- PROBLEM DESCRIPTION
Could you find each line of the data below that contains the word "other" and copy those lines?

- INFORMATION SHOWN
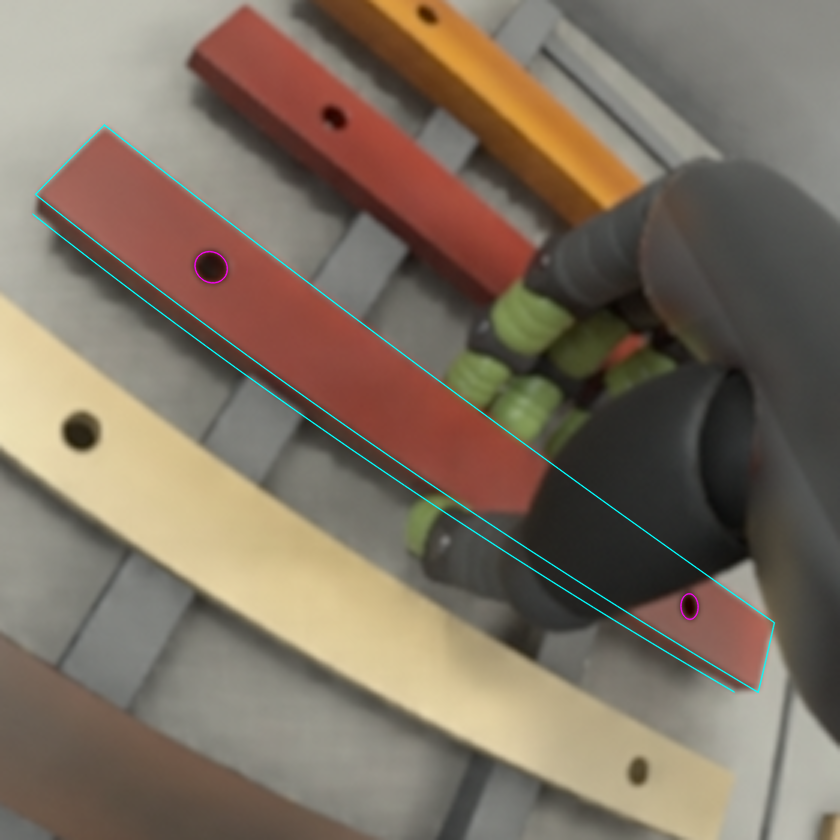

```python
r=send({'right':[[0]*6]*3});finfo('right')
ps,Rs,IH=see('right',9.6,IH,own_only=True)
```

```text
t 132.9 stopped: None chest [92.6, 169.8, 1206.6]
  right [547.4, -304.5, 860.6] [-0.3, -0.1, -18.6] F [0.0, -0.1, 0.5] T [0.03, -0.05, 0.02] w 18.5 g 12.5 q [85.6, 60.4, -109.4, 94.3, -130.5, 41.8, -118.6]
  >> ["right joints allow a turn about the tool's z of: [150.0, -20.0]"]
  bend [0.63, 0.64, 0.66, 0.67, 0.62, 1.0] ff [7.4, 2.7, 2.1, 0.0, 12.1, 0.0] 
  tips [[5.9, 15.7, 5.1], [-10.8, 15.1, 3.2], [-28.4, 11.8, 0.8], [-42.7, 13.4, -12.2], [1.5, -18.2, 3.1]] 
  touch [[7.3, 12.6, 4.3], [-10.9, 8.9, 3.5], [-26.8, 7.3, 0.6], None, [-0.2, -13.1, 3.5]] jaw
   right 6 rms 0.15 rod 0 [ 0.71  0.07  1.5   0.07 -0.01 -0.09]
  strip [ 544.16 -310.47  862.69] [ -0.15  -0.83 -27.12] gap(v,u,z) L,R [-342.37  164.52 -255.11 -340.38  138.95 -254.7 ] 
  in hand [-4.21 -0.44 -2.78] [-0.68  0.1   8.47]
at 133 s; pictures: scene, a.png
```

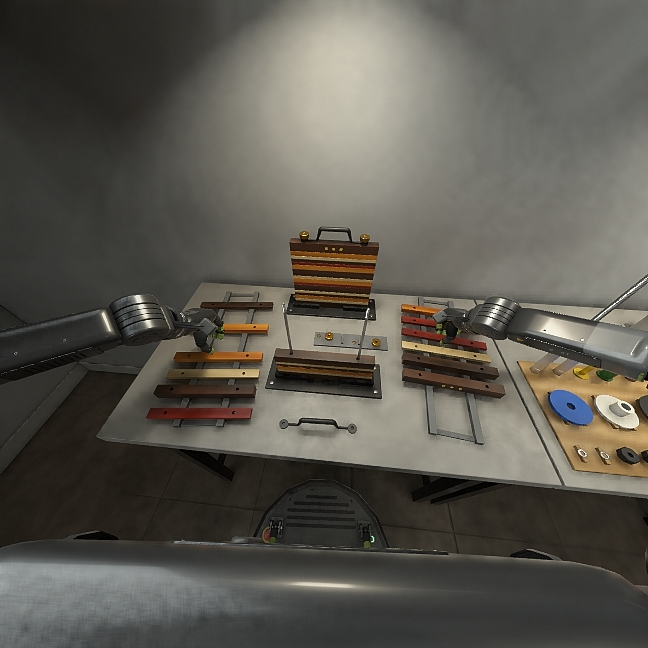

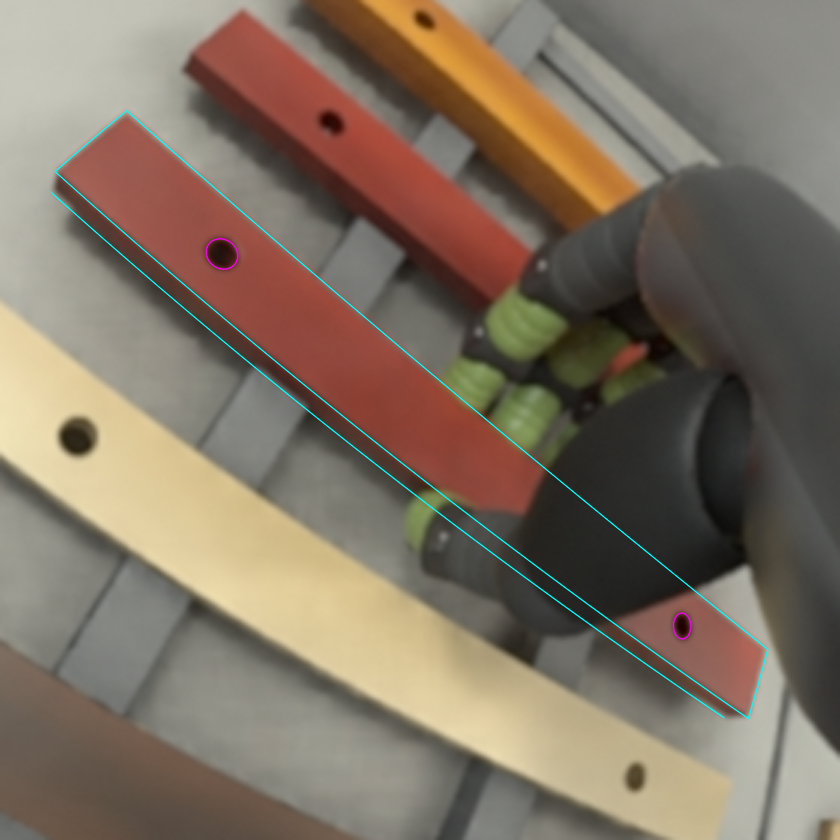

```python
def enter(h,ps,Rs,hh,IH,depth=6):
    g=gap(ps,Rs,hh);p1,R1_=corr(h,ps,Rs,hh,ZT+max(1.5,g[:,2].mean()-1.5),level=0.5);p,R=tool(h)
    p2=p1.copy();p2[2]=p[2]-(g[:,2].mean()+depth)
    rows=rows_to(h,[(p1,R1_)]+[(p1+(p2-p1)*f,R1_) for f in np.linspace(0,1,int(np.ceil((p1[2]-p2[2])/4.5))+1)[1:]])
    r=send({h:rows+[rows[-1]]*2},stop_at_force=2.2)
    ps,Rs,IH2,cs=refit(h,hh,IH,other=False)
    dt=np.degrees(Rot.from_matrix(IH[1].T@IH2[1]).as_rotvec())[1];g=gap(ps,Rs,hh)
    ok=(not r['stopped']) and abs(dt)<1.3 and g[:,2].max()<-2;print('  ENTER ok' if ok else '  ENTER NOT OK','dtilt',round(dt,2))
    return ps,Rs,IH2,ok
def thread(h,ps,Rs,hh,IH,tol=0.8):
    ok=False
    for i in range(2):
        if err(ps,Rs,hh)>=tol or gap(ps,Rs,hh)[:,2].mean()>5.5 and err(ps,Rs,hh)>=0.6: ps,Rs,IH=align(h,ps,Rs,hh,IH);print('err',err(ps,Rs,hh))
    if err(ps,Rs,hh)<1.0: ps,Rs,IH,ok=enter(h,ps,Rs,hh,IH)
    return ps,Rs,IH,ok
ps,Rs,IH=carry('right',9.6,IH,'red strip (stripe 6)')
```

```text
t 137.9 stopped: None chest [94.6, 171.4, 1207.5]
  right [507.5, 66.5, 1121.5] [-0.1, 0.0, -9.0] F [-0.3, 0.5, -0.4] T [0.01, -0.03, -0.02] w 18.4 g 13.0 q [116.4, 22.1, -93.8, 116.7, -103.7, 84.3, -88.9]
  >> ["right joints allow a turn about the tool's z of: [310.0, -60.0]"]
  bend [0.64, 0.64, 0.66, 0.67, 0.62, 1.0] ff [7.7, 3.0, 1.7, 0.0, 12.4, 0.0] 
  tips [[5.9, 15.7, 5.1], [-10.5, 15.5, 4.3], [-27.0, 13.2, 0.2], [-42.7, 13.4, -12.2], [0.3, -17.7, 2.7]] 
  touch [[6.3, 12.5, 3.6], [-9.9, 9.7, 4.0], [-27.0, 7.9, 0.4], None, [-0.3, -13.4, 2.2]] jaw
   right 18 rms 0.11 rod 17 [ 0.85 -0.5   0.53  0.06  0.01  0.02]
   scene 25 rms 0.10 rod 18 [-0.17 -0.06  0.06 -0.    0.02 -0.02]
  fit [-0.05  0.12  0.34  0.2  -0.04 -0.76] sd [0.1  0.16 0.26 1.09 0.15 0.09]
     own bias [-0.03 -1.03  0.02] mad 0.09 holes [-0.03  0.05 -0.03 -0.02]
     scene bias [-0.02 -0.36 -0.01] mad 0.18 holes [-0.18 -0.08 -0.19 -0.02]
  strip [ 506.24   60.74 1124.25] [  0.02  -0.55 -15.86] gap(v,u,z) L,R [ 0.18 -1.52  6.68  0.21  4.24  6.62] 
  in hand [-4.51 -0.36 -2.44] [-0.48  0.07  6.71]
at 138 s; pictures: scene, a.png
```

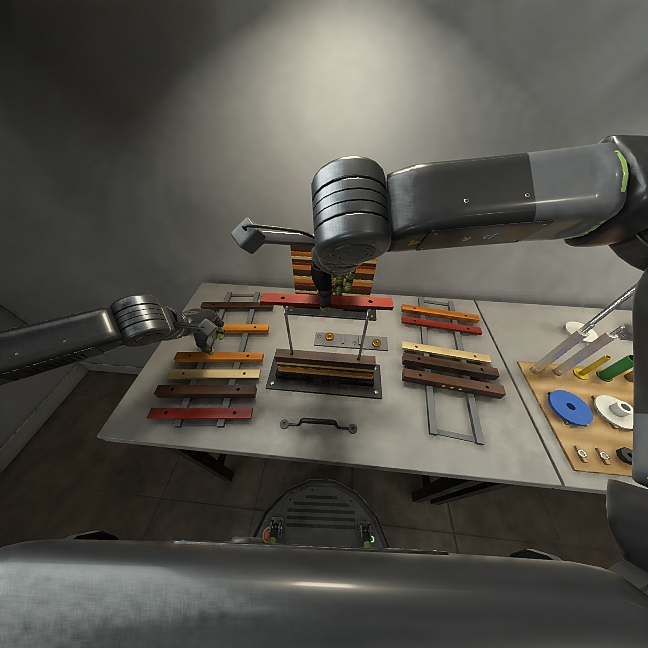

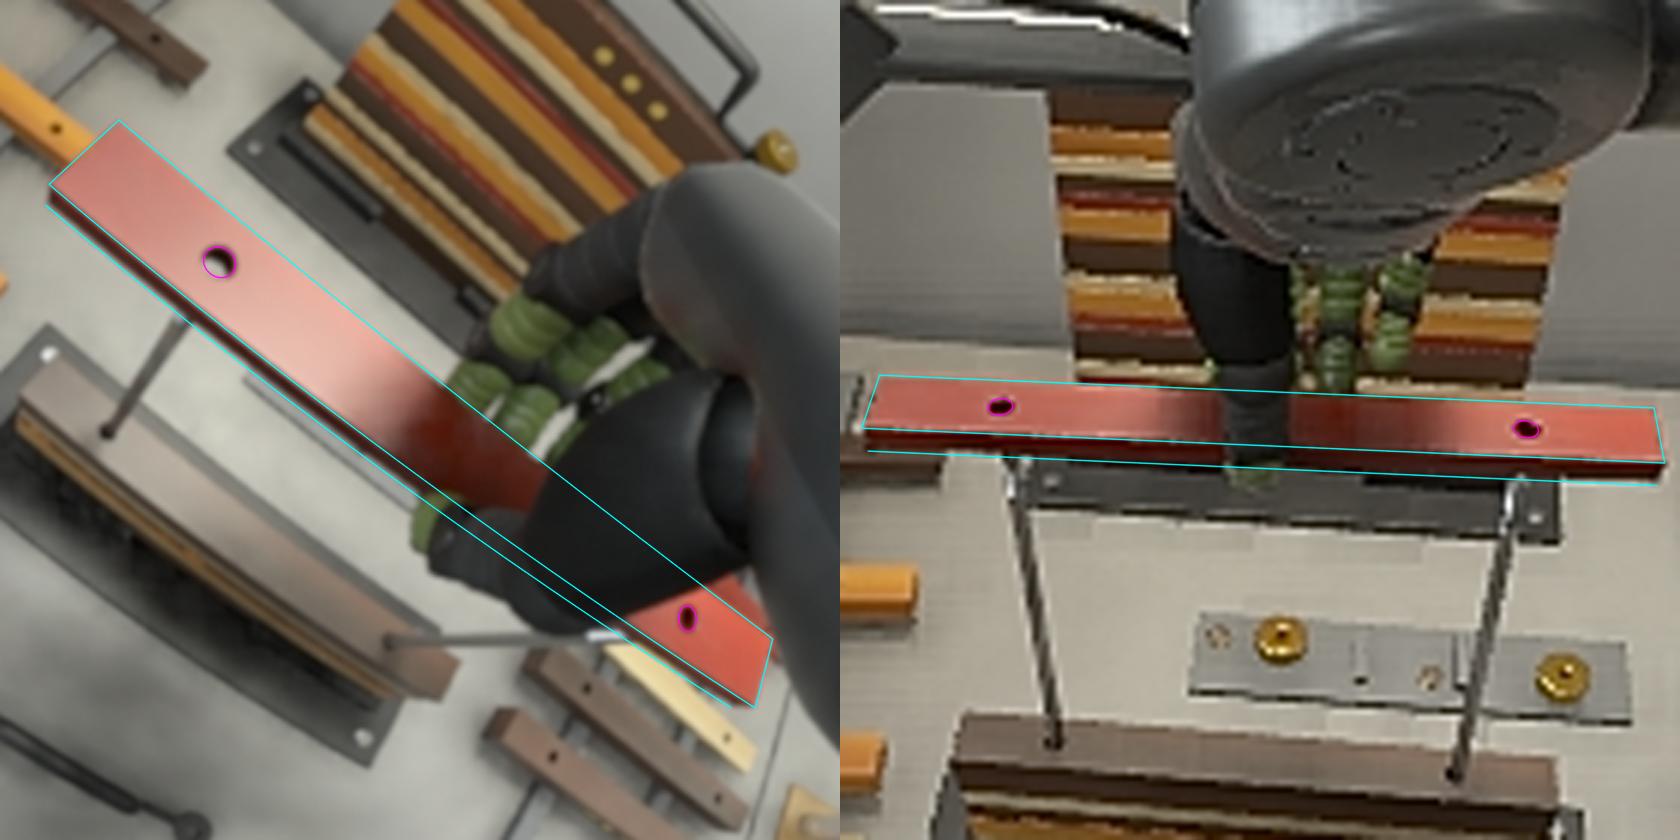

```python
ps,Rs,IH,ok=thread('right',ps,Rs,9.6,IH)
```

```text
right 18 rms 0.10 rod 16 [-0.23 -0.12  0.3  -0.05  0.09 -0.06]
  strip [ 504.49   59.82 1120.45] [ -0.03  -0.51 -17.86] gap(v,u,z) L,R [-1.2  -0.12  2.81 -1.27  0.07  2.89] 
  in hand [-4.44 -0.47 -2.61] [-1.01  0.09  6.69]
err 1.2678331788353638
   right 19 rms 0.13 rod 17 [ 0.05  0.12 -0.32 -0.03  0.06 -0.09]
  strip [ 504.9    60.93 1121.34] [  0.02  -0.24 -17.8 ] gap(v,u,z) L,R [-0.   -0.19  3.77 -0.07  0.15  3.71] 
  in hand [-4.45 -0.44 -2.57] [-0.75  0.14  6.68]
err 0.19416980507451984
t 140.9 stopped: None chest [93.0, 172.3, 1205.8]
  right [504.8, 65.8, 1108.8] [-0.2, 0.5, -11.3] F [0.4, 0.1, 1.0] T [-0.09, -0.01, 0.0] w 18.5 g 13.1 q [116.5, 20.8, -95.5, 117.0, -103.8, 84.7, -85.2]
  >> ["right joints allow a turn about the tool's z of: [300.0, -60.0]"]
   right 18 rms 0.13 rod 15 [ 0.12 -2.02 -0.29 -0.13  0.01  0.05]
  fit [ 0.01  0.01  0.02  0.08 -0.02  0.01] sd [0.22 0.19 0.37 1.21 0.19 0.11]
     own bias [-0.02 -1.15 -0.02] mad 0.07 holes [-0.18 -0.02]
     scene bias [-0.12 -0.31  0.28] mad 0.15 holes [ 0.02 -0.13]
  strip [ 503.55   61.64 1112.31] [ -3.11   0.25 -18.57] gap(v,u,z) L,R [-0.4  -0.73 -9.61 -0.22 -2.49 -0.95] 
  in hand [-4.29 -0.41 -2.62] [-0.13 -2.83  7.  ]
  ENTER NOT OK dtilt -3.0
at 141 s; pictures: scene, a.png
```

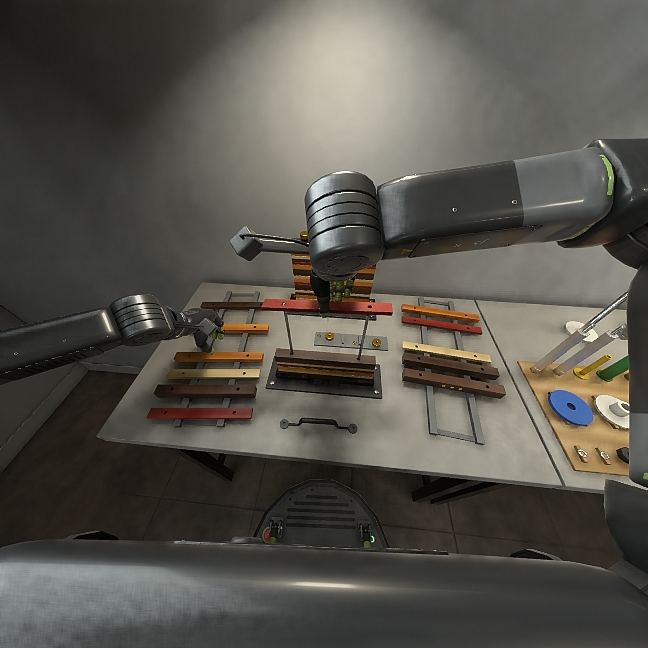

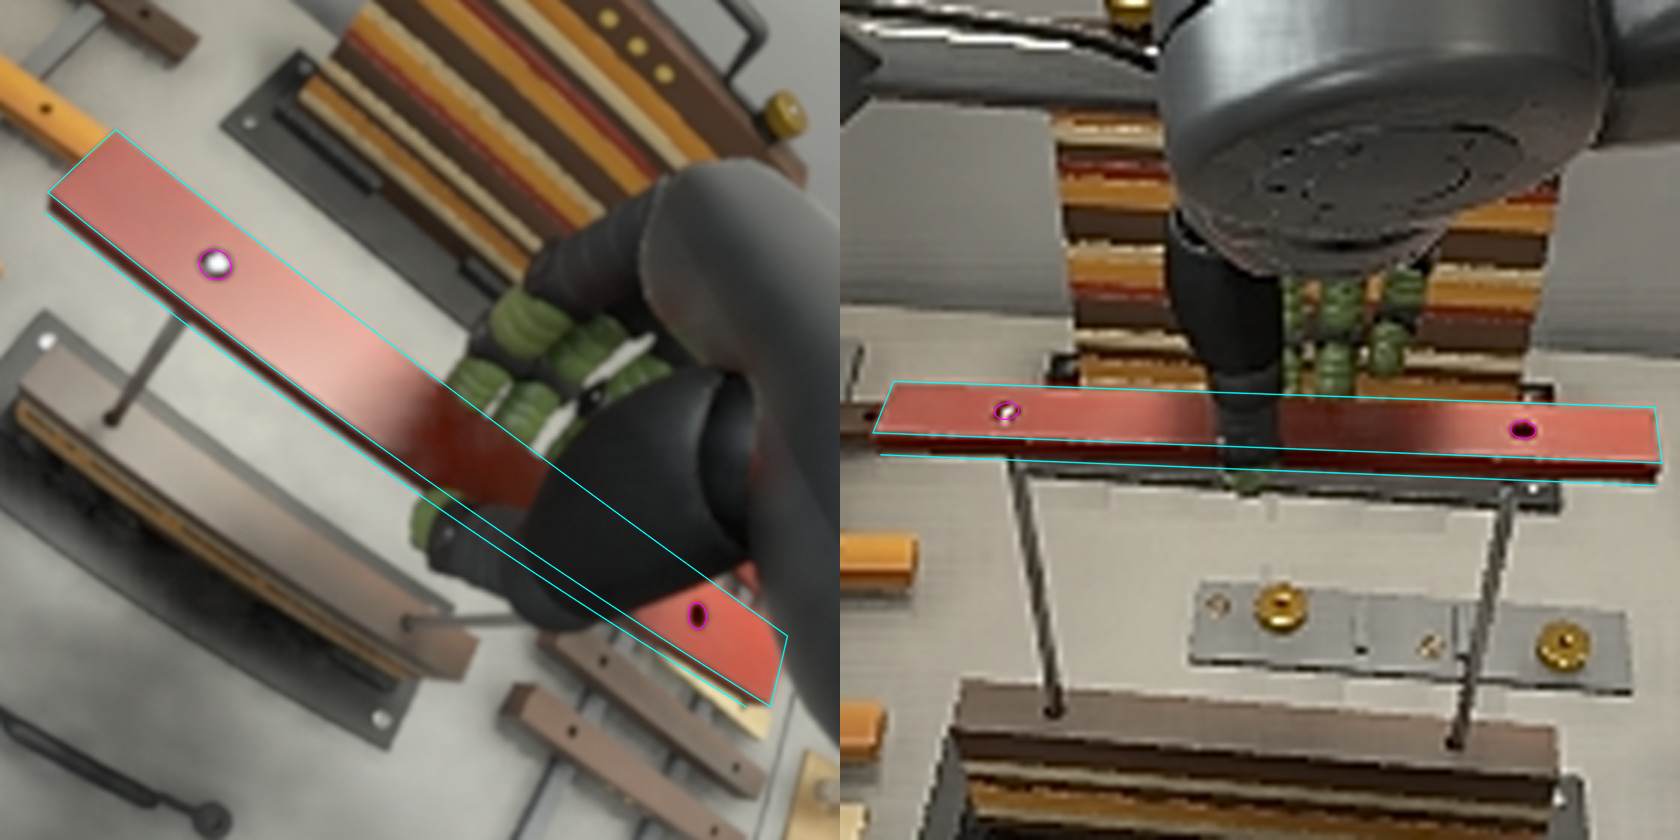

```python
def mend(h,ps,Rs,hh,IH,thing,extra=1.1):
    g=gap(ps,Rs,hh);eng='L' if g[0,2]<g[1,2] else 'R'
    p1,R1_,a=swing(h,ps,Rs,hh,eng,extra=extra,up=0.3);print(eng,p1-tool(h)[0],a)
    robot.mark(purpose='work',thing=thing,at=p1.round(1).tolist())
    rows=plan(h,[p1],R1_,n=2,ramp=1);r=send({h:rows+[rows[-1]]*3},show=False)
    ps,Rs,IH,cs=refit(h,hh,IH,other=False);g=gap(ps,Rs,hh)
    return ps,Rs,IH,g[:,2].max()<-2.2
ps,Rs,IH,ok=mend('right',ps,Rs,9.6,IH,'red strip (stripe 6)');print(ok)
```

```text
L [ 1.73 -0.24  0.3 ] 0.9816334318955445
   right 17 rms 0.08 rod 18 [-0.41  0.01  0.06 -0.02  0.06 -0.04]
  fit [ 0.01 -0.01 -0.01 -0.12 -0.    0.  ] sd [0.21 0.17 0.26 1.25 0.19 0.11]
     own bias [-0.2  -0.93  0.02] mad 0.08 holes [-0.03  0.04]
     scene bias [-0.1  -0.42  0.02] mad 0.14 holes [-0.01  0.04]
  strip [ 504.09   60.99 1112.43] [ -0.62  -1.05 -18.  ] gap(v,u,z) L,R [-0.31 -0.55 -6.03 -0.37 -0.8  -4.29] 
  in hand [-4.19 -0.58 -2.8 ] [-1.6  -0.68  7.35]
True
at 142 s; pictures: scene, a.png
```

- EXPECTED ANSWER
    ps,Rs,IH2,cs=refit(h,hh,IH,other=False)
    ps,Rs,IH,cs=refit(h,hh,IH,other=False);g=gap(ps,Rs,hh)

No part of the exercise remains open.